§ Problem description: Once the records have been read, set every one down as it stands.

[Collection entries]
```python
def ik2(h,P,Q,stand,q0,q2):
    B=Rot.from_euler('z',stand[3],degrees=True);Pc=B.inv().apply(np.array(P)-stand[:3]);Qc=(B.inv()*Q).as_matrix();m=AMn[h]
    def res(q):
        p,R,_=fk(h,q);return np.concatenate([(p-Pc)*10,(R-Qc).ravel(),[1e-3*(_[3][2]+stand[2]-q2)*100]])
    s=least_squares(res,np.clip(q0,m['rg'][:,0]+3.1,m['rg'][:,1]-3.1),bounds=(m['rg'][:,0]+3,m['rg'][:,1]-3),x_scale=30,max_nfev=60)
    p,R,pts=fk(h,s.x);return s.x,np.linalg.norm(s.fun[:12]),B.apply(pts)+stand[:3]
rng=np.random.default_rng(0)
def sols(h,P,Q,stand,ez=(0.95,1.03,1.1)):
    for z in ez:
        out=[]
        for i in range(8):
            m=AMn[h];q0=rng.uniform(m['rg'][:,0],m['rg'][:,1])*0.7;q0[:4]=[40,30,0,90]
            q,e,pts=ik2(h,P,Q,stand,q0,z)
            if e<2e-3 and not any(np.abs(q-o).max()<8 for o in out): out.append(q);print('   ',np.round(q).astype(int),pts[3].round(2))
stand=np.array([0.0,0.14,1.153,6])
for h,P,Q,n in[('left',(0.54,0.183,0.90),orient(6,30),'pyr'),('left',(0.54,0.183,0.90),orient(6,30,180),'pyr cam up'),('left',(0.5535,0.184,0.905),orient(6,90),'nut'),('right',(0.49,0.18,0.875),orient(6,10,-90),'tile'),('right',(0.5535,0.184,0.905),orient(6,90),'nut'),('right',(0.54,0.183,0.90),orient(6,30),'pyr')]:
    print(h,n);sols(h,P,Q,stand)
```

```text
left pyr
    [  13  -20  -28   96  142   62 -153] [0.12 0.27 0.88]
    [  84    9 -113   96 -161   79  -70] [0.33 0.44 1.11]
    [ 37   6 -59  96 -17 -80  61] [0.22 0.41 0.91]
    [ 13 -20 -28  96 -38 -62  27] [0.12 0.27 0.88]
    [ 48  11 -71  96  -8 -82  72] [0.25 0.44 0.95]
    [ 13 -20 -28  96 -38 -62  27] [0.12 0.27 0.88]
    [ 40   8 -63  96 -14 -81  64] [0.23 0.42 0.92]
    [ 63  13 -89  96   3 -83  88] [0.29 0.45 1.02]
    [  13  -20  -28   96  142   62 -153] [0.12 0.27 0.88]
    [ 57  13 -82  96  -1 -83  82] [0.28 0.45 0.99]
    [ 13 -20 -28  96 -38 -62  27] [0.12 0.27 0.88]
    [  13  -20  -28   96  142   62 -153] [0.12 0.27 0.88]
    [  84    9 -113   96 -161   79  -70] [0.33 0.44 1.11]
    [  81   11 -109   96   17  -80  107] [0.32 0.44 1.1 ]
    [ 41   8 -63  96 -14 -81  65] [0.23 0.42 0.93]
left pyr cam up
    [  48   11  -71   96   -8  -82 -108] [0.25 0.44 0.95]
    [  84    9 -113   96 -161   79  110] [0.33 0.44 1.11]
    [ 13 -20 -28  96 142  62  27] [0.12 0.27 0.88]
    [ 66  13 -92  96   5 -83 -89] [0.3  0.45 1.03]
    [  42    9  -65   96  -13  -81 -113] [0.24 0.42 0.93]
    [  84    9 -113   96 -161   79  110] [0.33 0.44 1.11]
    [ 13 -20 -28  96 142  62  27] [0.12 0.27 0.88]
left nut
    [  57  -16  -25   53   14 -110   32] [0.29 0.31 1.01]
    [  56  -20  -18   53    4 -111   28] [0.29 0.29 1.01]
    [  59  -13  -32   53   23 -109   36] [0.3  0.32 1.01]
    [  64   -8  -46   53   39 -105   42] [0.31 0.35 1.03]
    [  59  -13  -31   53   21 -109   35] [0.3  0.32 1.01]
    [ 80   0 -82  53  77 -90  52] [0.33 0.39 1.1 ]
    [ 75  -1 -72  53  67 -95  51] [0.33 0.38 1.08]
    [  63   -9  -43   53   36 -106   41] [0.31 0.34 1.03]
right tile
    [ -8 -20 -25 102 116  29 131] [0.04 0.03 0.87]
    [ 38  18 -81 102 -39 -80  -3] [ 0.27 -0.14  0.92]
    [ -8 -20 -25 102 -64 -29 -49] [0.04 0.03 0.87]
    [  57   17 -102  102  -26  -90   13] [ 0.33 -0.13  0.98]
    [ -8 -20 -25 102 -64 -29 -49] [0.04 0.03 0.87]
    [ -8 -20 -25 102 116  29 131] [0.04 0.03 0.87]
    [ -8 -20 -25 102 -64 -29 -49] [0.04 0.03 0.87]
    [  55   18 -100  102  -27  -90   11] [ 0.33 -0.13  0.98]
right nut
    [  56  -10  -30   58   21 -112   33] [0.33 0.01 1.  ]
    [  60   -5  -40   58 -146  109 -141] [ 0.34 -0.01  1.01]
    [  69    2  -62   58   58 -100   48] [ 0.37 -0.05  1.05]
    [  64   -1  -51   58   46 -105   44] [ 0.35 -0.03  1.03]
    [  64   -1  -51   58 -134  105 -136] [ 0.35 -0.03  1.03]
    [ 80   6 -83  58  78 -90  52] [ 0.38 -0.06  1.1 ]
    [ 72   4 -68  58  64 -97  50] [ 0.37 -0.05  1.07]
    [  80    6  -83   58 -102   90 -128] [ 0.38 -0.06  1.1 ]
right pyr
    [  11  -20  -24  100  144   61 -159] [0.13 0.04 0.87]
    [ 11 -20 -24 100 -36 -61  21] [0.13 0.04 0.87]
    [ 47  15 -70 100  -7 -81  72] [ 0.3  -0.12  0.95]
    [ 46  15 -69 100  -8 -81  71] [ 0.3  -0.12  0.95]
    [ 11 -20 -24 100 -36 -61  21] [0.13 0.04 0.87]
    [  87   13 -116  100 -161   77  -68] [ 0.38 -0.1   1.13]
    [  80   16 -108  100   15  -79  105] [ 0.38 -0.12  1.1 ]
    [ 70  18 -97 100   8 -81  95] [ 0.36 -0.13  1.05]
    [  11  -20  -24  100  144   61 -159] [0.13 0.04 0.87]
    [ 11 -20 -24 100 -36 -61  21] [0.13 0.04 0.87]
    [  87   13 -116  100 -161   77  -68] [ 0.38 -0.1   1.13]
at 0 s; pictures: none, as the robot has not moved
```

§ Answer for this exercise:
```python
def ik2(h,P,Q,stand,q0,q2):
    B=Rot.from_euler('z',stand[3],degrees=True);Pc=B.inv().apply(np.array(P)-stand[:3]);Qc=(B.inv()*Q).as_matrix();m=AMn[h]
    def res(q):
        p,R,_=fk(h,q);return np.concatenate([(p-Pc)*10,(R-Qc).ravel(),[1e-3*(_[3][2]+stand[2]-q2)*100]])
    s=least_squares(res,np.clip(q0,m['rg'][:,0]+3.1,m['rg'][:,1]-3.1),bounds=(m['rg'][:,0]+3,m['rg'][:,1]-3),x_scale=30,max_nfev=60)
    p,R,pts=fk(h,s.x);return s.x,np.linalg.norm(s.fun[:12]),B.apply(pts)+stand[:3]
rng=np.random.default_rng(0)
def sols(h,P,Q,stand,ez=(0.95,1.03,1.1)):
    for z in ez:
        out=[]
        for i in range(8):
            m=AMn[h];q0=rng.uniform(m['rg'][:,0],m['rg'][:,1])*0.7;q0[:4]=[40,30,0,90]
            q,e,pts=ik2(h,P,Q,stand,q0,z)
            if e<2e-3 and not any(np.abs(q-o).max()<8 for o in out): out.append(q);print('   ',np.round(q).astype(int),pts[3].round(2))
stand=np.array([0.0,0.14,1.153,6])
for h,P,Q,n in[('left',(0.54,0.183,0.90),orient(6,30),'pyr'),('left',(0.54,0.183,0.90),orient(6,30,180),'pyr cam up'),('left',(0.5535,0.184,0.905),orient(6,90),'nut'),('right',(0.49,0.18,0.875),orient(6,10,-90),'tile'),('right',(0.5535,0.184,0.905),orient(6,90),'nut'),('right',(0.54,0.183,0.90),orient(6,30),'pyr')]:
    print(h,n);sols(h,P,Q,stand)
```

```text
left pyr
    [  13  -20  -28   96  142   62 -153] [0.12 0.27 0.88]
    [  84    9 -113   96 -161   79  -70] [0.33 0.44 1.11]
    [ 37   6 -59  96 -17 -80  61] [0.22 0.41 0.91]
    [ 13 -20 -28  96 -38 -62  27] [0.12 0.27 0.88]
    [ 48  11 -71  96  -8 -82  72] [0.25 0.44 0.95]
    [ 13 -20 -28  96 -38 -62  27] [0.12 0.27 0.88]
    [ 40   8 -63  96 -14 -81  64] [0.23 0.42 0.92]
    [ 63  13 -89  96   3 -83  88] [0.29 0.45 1.02]
    [  13  -20  -28   96  142   62 -153] [0.12 0.27 0.88]
    [ 57  13 -82  96  -1 -83  82] [0.28 0.45 0.99]
    [ 13 -20 -28  96 -38 -62  27] [0.12 0.27 0.88]
    [  13  -20  -28   96  142   62 -153] [0.12 0.27 0.88]
    [  84    9 -113   96 -161   79  -70] [0.33 0.44 1.11]
    [  81   11 -109   96   17  -80  107] [0.32 0.44 1.1 ]
    [ 41   8 -63  96 -14 -81  65] [0.23 0.42 0.93]
left pyr cam up
    [  48   11  -71   96   -8  -82 -108] [0.25 0.44 0.95]
    [  84    9 -113   96 -161   79  110] [0.33 0.44 1.11]
    [ 13 -20 -28  96 142  62  27] [0.12 0.27 0.88]
    [ 66  13 -92  96   5 -83 -89] [0.3  0.45 1.03]
    [  42    9  -65   96  -13  -81 -113] [0.24 0.42 0.93]
    [  84    9 -113   96 -161   79  110] [0.33 0.44 1.11]
    [ 13 -20 -28  96 142  62  27] [0.12 0.27 0.88]
left nut
    [  57  -16  -25   53   14 -110   32] [0.29 0.31 1.01]
    [  56  -20  -18   53    4 -111   28] [0.29 0.29 1.01]
    [  59  -13  -32   53   23 -109   36] [0.3  0.32 1.01]
    [  64   -8  -46   53   39 -105   42] [0.31 0.35 1.03]
    [  59  -13  -31   53   21 -109   35] [0.3  0.32 1.01]
    [ 80   0 -82  53  77 -90  52] [0.33 0.39 1.1 ]
    [ 75  -1 -72  53  67 -95  51] [0.33 0.38 1.08]
    [  63   -9  -43   53   36 -106   41] [0.31 0.34 1.03]
right tile
    [ -8 -20 -25 102 116  29 131] [0.04 0.03 0.87]
    [ 38  18 -81 102 -39 -80  -3] [ 0.27 -0.14  0.92]
    [ -8 -20 -25 102 -64 -29 -49] [0.04 0.03 0.87]
    [  57   17 -102  102  -26  -90   13] [ 0.33 -0.13  0.98]
    [ -8 -20 -25 102 -64 -29 -49] [0.04 0.03 0.87]
    [ -8 -20 -25 102 116  29 131] [0.04 0.03 0.87]
    [ -8 -20 -25 102 -64 -29 -49] [0.04 0.03 0.87]
    [  55   18 -100  102  -27  -90   11] [ 0.33 -0.13  0.98]
right nut
    [  56  -10  -30   58   21 -112   33] [0.33 0.01 1.  ]
    [  60   -5  -40   58 -146  109 -141] [ 0.34 -0.01  1.01]
    [  69    2  -62   58   58 -100   48] [ 0.37 -0.05  1.05]
    [  64   -1  -51   58   46 -105   44] [ 0.35 -0.03  1.03]
    [  64   -1  -51   58 -134  105 -136] [ 0.35 -0.03  1.03]
    [ 80   6 -83  58  78 -90  52] [ 0.38 -0.06  1.1 ]
    [ 72   4 -68  58  64 -97  50] [ 0.37 -0.05  1.07]
    [  80    6  -83   58 -102   90 -128] [ 0.38 -0.06  1.1 ]
right pyr
    [  11  -20  -24  100  144   61 -159] [0.13 0.04 0.87]
    [ 11 -20 -24 100 -36 -61  21] [0.13 0.04 0.87]
    [ 47  15 -70 100  -7 -81  72] [ 0.3  -0.12  0.95]
    [ 46  15 -69 100  -8 -81  71] [ 0.3  -0.12  0.95]
    [ 11 -20 -24 100 -36 -61  21] [0.13 0.04 0.87]
    [  87   13 -116  100 -161   77  -68] [ 0.38 -0.1   1.13]
    [  80   16 -108  100   15  -79  105] [ 0.38 -0.12  1.1 ]
    [ 70  18 -97 100   8 -81  95] [ 0.36 -0.13  1.05]
    [  11  -20  -24  100  144   61 -159] [0.13 0.04 0.87]
    [ 11 -20 -24 100 -36 -61  21] [0.13 0.04 0.87]
    [  87   13 -116  100 -161   77  -68] [ 0.38 -0.1   1.13]
at 0 s; pictures: none, as the robot has not moved
```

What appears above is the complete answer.